Post by Apollonius »

The Telharmonium is probably my favourite failed invention:



http://www.synthmuseum.com/magazine/0102jw.html

The Idea

In 1890's, Thaddeus Cahill was a lawyer and an inventor living in Washington DC. Before inventing the Telharmonium, he mostly invented devices for Pianos and Typewriters. In 1893, after fooling around with his telephone, trying to broadcast music through the phone lines, Cahill had the idea for the Telharmonium. Before the 1920's there was no way to amplify electrical signals. So in order to hear sounds through the telephone, you had to put the receiver up to your ear. Cahill knew that if he could generate a large enough of an electrical signal, and if he stuck a cone on the telephone receiver (much like a gramophone cone) he could transmit music through the telephone that could be heard by an audience. He figured that if he could send music through the telephone at the proper volume, he could set up a tidy business providing music to hotels, restaurants, and even private homes. So, in a large way, Cahill invented what we know of today as "Muzak". By 1896 he had his invention worked out and applied for a patent. In 1898 he was granted, patent #580,035 for the "Art of and Apparatus for Generating and Distributing Music Electrically." In his patent, Cahill used the term "synthesizing." This proves, some say, that the Telharmonium was truly the world's first Synthesizer.


The machine that produced the music out of the public view in the basement of Telharmonic Hall at the corner of 39th and Broadway covered over half an acre consisting of hundreds of huge multiple-alternator steel rotors and dynamos, transformers, tone mixers, rheostats, and induction coils, as well as thousands of relays and miles of wiring.
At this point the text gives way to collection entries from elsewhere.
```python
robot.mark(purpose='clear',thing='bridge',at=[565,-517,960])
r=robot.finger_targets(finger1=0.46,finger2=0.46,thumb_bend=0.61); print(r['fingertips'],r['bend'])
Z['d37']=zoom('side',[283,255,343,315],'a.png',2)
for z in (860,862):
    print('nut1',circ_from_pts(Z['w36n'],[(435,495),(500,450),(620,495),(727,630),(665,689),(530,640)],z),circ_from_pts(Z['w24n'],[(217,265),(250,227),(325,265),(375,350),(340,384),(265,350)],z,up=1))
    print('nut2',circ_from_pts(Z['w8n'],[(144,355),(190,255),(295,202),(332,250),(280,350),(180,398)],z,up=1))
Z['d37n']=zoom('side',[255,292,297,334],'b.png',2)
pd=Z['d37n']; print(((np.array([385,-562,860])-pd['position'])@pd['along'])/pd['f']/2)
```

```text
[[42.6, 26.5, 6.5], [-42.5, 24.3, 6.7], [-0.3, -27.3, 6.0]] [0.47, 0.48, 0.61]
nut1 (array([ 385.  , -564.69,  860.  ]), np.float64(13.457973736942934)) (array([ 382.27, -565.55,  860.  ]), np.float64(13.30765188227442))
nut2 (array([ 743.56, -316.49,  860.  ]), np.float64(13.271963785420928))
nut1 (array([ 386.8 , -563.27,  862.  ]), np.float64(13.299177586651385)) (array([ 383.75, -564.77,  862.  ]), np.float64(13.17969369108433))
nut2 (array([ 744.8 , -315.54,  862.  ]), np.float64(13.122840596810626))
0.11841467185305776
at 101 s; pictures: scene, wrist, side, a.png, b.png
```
Nearly two thousand switches filled ten separate panels, with the keyboard itself having banks of 672 keys, and multiple banks of pedals, which took two musicians to play.


At the turn of the century radio was full of static and the quality of sound was nothing remotely good enough for the inventor of the Telharmonium, Thaddeus Cahill, who demanded musical and audio perfection. Special Telharmony telephone lines were run to fashionable restaurants and hotels, where well-heeled customers could hear the wonders of “music on tap”. This was in the day before amplification of sound or loudspeakers (pre-figured with this system) had been invented, so the Telharmonium needed raw power in order to be heard.

The big problem was that Telharmonium and telephone wires ran side by side and since Telharmonium signals were sometimes millions of times stronger than telephone signals, they easily bled into the phone lines, so that telephone customers would get a concert interrupting their phone call, something which ended any possibility of partnership.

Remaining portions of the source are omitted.